Company Culture-Building Workshop: Discovering Doshas in the Workplace

TLDR; Jump to our workshop presentation here on LinkedIn SlideShare

If you’re a self-awareness junkie, then you’ve come to the right place. Maybe you’ve gotten hooked on the meaning behind your astrological sign, Gary Chapman’s Five Love Languages, Myers-Briggs, or 16Personalities, navigating life with a slight bias (or new-found perspective) based on the insights gained from these famed personality tests.  

Let me test you on this one: have you discovered your Dosha? Doshas go back, way back, like 3,000 years back, to the birth of ancient Hindu Ayurvedic science (also referenced to as holistic health). Your Dosha serves as yet another personality test, but in this case, one that is much more comprehensive, covering your mind, body, behavior and physical health.

Discovering your Dosha can make for a fun culture and team-building exercise, helping you to identify and understand your core behavior traits so you know how best to interact and collaborate with your fellow coworkers. We’re sharing below the short culture workshop our team at Blueboard just completed. It’s fun, informative, and pairs well with a Friday afternoon beer or glass of wine.

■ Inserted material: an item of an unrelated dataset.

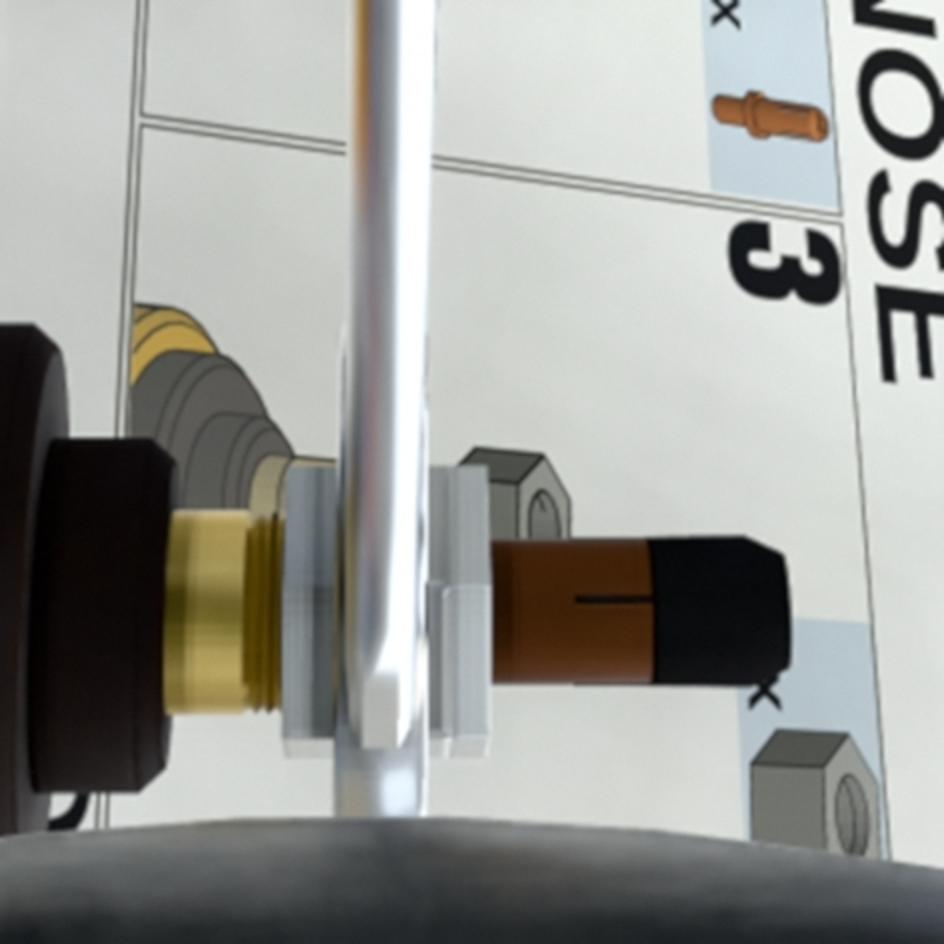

Step 1. Discover your Dosha Profile

Before the workshop, ask your team take a short online quiz to discover their Dosha. The idea behind Dosha profiles is that your one dominant Dosha (named Vata, Kapha, or Pitta) will rule your personal constitution, followed by a secondary and sometimes tertiary Dosha. You’re never just one Dosha, and depending on your stressors, external influences, eating habits, and more, you might find that characteristics from the others (especially your secondary Dosha) ebb and flow throughout your daily life.

Step 2. Host the Workshop

Gather your group for the workshop. At this point, everyone has taken the online quiz and has their primary and secondary Doshas identified. Please ask that they’re kept private until later revealed in the workshop (trust me, it’s more fun this way). Project or print out the presentation we’ve created on LinkedIn SlideShare and get started!

Step 3. Describe Each Dosha

In the first part of the workshop you’ll explain the characteristics of each of the three Doshas to give the team a solid baseline. While most Ayurvedic doctors focus on the mental and physical characteristics associated with your Dosha to guide your daily holistic health, for this exercise we’ll simply focus on their associated attitudes, feelings and behaviors.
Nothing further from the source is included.